L’emprise de la sociologie politique sur la science politique est aujourd’hui telle que certains auteurs
(et certains manuels) considèrent que « science politique » et « sociologie politique » sont
synonymes.
D’autres disciplines exercent une influence réelle mais moindre, comme l’histoire politique
(avec les travaux de Machiavel par exemple, et plus récemment René Rémond, Serge Bernstein et
Pierre Milza, J.-F. Sirinelli), l’anthropologie politique (Claude Lévi-Strauss), la psychologie
politique.
Quelques exemples de travaux en psychologie politique :
- les travaux de Théodore Adorno sur la personnalité autoritaire,
- la psychologie des foules de Gustave Lebon (1895) : dans les situations de foule,
l’individu a tendance à imiter le comportement des autres et devient moins rationnel.
- l’expérience célèbre de Stanley Milgram en 1963 montrant la soumission à l’autorité avec,
dans 2/3 des cas, des décharges électriques infligées sans réflexion à des personnes
innocentes.
- La « ritualisation bureaucratique » mise en exergue par Robert Merton. Les agents sont
focalisés par le respect des procédures et s’écartent de la finalité même de la structure. Ils
développent une logique de « sur-conformité », c’est-à-dire de soumission compulsive à la
norme, refusant toute adaptation aux situations particulières.
La science politique est donc au carrefour de différentes sciences sociales et humaines, avec
aujourd’hui une prédominance de la sociologie. Souvent, elle n’est l’œuvre que d’un
La reconnaissance de la science politique comme discipline propre, à part entière a été lente en
France, tant d’un point de vue académique que social.
➢ D’un point de vue social, la reconnaissance de la science politique comme discipline pose
la question des médias et de l’insertion professionnelle.

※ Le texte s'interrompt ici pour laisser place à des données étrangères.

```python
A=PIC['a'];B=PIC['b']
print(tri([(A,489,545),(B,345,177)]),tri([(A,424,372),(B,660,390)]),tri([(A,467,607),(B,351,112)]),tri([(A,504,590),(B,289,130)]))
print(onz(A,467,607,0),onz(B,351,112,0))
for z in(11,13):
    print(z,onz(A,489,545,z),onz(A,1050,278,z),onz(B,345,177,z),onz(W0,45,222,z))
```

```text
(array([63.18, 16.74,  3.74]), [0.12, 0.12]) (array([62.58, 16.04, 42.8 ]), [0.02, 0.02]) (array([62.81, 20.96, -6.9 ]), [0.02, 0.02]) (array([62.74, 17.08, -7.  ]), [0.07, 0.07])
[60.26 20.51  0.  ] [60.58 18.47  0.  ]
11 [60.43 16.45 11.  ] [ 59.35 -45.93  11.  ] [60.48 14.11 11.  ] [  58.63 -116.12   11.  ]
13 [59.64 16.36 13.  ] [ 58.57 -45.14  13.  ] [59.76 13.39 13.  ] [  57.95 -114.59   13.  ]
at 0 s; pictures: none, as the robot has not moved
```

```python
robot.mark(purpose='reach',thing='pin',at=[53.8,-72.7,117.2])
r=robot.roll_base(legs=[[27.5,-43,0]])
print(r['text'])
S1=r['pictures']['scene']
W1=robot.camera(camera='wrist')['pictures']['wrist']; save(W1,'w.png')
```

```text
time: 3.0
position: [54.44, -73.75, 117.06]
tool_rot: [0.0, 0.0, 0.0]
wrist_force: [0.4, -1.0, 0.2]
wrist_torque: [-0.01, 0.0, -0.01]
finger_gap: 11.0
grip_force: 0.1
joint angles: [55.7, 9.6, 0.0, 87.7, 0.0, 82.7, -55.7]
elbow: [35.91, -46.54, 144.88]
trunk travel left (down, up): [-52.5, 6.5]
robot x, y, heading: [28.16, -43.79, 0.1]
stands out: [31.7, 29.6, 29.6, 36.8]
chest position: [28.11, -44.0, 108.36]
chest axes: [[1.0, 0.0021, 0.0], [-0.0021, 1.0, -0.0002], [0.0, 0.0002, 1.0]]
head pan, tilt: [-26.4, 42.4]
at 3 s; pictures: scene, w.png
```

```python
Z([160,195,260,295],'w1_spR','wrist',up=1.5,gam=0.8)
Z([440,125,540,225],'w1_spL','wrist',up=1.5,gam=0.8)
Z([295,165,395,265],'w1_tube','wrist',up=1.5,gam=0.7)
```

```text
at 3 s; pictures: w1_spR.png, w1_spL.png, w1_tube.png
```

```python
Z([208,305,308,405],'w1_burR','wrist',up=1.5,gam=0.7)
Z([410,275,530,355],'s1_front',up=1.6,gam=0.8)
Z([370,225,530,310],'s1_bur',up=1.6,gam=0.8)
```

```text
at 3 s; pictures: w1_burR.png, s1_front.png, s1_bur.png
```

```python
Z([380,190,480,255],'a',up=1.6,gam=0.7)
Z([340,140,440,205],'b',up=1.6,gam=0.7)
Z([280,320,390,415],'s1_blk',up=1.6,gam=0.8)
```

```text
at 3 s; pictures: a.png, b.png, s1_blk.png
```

o D’un point de vue médiatique, les « experts » mobilisés en ce champ donnent une
visibilité à la discipline (Pascal Perrineau, Dominique Reynié, Olivier Duhamel,
Pascal Bonniface). Le propos journalistique est toutefois nécessairement contraint
par le temps, et l’analyse des « politistes » (c’est-à-dire des chercheurs en science
politique) se fait souvent loin des médias.
o Quant aux débouchés professionnels, il faut distinguer entre ce que les anglo-
saxons nomment le « politics », c’est-à-dire le processus lié à l’exercice et à la
conquête du pouvoir, et le « policy », c’est-à-dire les programmes et les actions.